New ruling tax threat to some pension transfers (Birmingham Post article 27.12.2018)

Defined benefit (DB) transfers have surged since the introduction of pension freedoms.

It is reckoned that more than 100,000 people have left their final salary pension in the past 12 months, and rising.

According to Retirement Planner, there are a number of reasons for this.

The first is flexibility – instead of taking a set pension on a set date, you have much more choice how and when you take your pension.

Many DB pension schemes offer a pretty poor deal if you want to convert part of your DB pension into a tax-free lump sum. Although the tax-free cash is in theory 25 per cent of the value of the pension, you often lose more than 25 per cent of your annual pension if you go for tax-free cash. In defined contribution (DC) schemes, you get exactly 25 per cent.

Then there is inheritance – generous tax rules mean that if you leave behind money in a DC pension pot it can be passed on with a favourable tax treatment. In a DB pension, while there may be a regular pension for a widow or widower, there is unlikely to be a lump sum inheritance to children.

Every year some employers go bankrupt. If the DB pension scheme goes into the Pension Protection Fund, you could lose 10 per cent if you are under pension age, and may get lower annual increases.
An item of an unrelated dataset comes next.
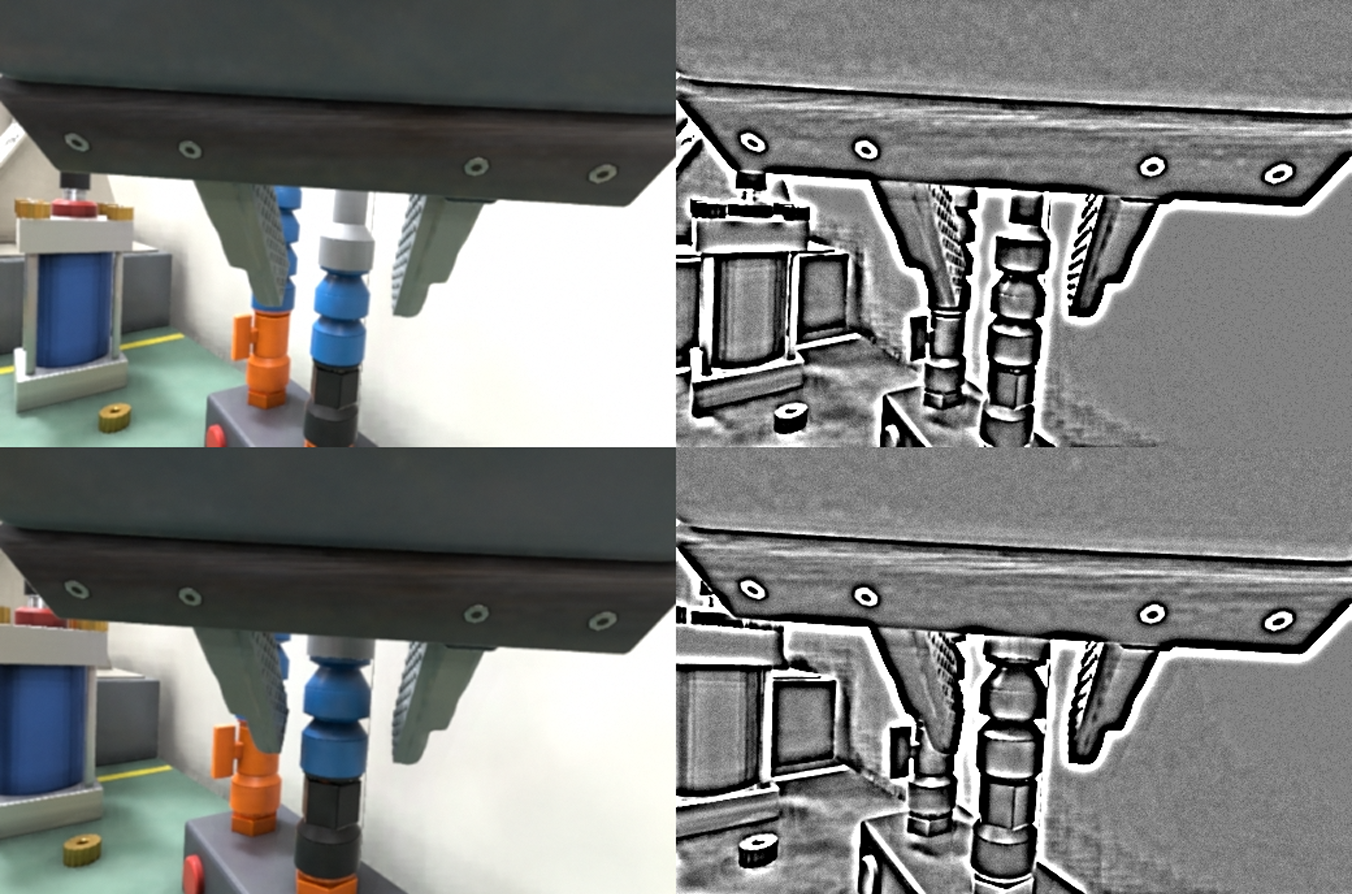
But if you have transferred out, you are not affected.

Now however a court ruling has muddied the waters around inheritance – pension savers in ill-health are at greater risk of their loved ones being hit with a 40 per cent IHT bill.

Current rules mean that if someone is in ill-health and they decide to transfer their defined contribution pension but subsequently die within two years, the sum is subject to inheritance tax. But most transfers are exempt as long as the transfer was not meant to confer a ‘gratuitous benefit’ on the member.
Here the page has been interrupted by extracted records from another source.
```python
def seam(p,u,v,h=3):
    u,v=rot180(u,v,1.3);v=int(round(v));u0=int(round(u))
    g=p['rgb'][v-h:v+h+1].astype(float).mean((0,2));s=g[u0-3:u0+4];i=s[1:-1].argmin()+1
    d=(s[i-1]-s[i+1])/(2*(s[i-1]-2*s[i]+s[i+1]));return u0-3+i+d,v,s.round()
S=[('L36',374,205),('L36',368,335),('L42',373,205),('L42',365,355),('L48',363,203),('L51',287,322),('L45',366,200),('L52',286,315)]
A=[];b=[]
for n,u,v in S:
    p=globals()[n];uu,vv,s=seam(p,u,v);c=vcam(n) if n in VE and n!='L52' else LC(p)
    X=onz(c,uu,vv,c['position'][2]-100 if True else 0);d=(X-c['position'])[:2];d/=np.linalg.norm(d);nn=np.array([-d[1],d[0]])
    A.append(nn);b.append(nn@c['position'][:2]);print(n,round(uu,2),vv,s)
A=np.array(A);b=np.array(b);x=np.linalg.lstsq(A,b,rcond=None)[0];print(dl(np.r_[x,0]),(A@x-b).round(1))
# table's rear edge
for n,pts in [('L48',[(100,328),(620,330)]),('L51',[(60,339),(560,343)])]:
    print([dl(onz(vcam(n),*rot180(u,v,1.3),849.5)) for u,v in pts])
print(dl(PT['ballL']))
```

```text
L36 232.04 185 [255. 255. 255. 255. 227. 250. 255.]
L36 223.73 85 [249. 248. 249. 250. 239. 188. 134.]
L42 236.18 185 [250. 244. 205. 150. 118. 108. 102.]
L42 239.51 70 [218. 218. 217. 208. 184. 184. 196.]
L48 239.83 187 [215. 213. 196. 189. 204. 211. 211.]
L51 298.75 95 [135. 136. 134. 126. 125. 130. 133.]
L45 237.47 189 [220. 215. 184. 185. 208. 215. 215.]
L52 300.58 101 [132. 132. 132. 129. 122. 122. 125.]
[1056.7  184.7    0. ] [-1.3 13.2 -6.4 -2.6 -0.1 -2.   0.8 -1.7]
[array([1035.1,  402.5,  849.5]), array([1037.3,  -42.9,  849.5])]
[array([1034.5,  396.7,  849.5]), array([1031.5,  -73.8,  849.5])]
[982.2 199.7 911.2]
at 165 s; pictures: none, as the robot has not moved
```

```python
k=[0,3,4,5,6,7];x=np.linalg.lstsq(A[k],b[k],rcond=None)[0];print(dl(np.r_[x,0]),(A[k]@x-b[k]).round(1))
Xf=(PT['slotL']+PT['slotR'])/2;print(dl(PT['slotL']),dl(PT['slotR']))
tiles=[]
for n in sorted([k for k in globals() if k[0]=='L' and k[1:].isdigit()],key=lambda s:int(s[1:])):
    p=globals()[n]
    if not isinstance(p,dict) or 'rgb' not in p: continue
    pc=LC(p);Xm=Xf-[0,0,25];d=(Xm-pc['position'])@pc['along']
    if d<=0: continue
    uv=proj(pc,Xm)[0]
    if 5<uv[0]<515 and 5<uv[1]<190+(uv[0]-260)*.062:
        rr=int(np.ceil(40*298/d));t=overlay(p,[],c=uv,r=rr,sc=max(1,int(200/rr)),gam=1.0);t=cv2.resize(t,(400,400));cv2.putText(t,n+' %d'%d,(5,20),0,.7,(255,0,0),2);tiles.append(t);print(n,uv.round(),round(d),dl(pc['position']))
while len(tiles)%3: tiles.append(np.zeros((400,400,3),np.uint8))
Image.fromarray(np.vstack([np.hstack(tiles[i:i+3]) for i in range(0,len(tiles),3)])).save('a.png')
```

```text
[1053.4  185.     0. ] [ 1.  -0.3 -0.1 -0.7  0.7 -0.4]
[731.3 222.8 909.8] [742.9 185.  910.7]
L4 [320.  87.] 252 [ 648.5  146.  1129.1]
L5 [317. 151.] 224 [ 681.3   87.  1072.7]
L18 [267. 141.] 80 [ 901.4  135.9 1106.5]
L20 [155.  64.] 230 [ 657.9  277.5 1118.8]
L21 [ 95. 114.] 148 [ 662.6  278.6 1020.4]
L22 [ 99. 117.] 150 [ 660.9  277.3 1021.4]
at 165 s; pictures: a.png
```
However that is now up in the air following a landmark ruling in the Staveley Case which centred on the decision by a divorcee to transfer her pension and bequeath the money to her children, rather than leave it in an existing scheme benefiting her ex-husband.

This move was taken when she was terminally ill and she died a month later.

HMRC argued that as she had not drawn on the pension benefit, the transfer conferred a ‘gratuitous benefit’ to her sons. Further, it said she deliberately designed it to reduce the value of her estate for IHT purposes. As such, HMRC applied an IHT charge. This decision was challenged by her sons and the Upper Tribunal of the Tax and Chancery Chamber rejected HMRC’s arguments. But the Court of Appeal recently overturned this ruling in favour of HMRC.

Speaking to, Tom Selby, senior analyst at AJ Bell, was scathing.

“What we are left with is a complex, nonsensical web of rules which risk layering on extra worry for beneficiaries at a time where they are likely to be suffering from serious emotional distress,” he said.

He urged the Government to exempt pensions from IHT altogether.

Ian Browne, pension expert at Quilter, took a similar view, saying terminally ill people would be penalised for good financial planning. “This is a legacy of an outdated inheritance tax system, which remains off kilter with pension freedoms. The Chancellor has the power to set this glaring discrepancy straight.”

In the meantime be extra careful you do not succumb to such pitfalls. Don’t leave it until you are in ill-health if you are mulling taking action on transfers.